Jan 19, 2023 Insights, Auto Lending Trends
Virtually every industry is hunkering down and preparing for what is expected to be a tumultuous economy in 2023. From hiring freezes to tightening budgets, companies are taking precautionary measures to shield themselves against impacts of an economic downturn. For financial institutions, liquidity, or lack thereof, is a top priority as we begin the new year.
Liquidity risk increased sharply over 2022 following nearly a decade of historically low rates, leaving many financial institutions with low-yielding loans. Last August, credit union liquidity fell to 28.9% from 35.2% in August 2021, marking the biggest year-over-year decline since July 2000. The cause for the drop over two decades ago is attributed to members buying stocks with their excess funds versus putting them in insured deposits at their local credit unions.
With rising inflation, consumers are pulling from their savings accrued during the pandemic to afford the increased costs of goods and services.
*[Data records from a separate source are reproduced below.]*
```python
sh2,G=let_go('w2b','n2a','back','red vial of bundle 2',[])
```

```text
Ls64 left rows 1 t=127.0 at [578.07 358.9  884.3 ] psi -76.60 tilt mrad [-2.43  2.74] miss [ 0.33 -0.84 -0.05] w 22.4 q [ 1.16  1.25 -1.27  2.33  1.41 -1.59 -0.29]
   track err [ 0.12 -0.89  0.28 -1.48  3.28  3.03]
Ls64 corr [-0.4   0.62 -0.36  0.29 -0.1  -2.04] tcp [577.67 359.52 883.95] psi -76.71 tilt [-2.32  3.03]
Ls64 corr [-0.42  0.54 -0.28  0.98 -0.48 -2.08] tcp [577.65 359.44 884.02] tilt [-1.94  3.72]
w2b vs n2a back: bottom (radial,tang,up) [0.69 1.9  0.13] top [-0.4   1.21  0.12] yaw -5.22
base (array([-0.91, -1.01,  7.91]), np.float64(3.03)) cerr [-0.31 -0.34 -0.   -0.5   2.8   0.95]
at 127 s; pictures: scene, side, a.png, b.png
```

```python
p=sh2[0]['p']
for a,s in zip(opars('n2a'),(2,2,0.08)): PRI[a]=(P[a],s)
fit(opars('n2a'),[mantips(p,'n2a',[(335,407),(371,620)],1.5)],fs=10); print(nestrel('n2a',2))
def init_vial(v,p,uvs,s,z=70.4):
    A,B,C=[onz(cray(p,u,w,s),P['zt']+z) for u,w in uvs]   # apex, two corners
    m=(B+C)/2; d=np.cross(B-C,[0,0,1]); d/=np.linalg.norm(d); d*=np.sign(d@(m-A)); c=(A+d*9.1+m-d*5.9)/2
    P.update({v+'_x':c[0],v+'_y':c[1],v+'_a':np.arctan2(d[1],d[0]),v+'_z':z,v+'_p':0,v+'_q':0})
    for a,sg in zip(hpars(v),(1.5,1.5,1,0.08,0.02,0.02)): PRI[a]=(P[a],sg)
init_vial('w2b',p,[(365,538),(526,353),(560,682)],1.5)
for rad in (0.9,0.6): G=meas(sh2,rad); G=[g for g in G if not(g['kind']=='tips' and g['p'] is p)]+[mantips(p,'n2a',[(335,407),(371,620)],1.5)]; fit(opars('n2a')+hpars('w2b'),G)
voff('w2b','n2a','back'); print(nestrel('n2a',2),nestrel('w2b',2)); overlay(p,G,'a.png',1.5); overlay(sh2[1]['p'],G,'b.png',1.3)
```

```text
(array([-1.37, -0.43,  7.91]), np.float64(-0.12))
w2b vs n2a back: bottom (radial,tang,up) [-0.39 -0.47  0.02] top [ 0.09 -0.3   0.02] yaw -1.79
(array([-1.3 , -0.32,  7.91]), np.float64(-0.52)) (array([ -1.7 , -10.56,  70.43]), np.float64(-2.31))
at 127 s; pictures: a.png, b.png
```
And with the Federal Reserve incrementally raising the national interest rate, people are less inclined than ever to refinance loans they secured last December, for example, when the average rate on a 60-month new car loan was around 3.85% (as of November, the rate is 6.05%). We expect the Fed to continue raising over the coming months.
Low inventory has also plagued the automotive industry and would-be buyers. However, Bloomberg recently reported that the industry is expected to grow by more than 1 million vehicles in 2023, totaling about 15 million units. While that’s still around 1 million below what automakers produced in recent years, it does bring hope that the industry can weather forthcoming economic stressors.
Add to the rate and increases and inventory uncertainty with affordability issues, and more people are looking to trusted financial institutions for realistic paths to vehicle ownership. While banks and credit unions have been increasingly facilitating the demand for car loans, liquidity concerns may overshadow loan generation.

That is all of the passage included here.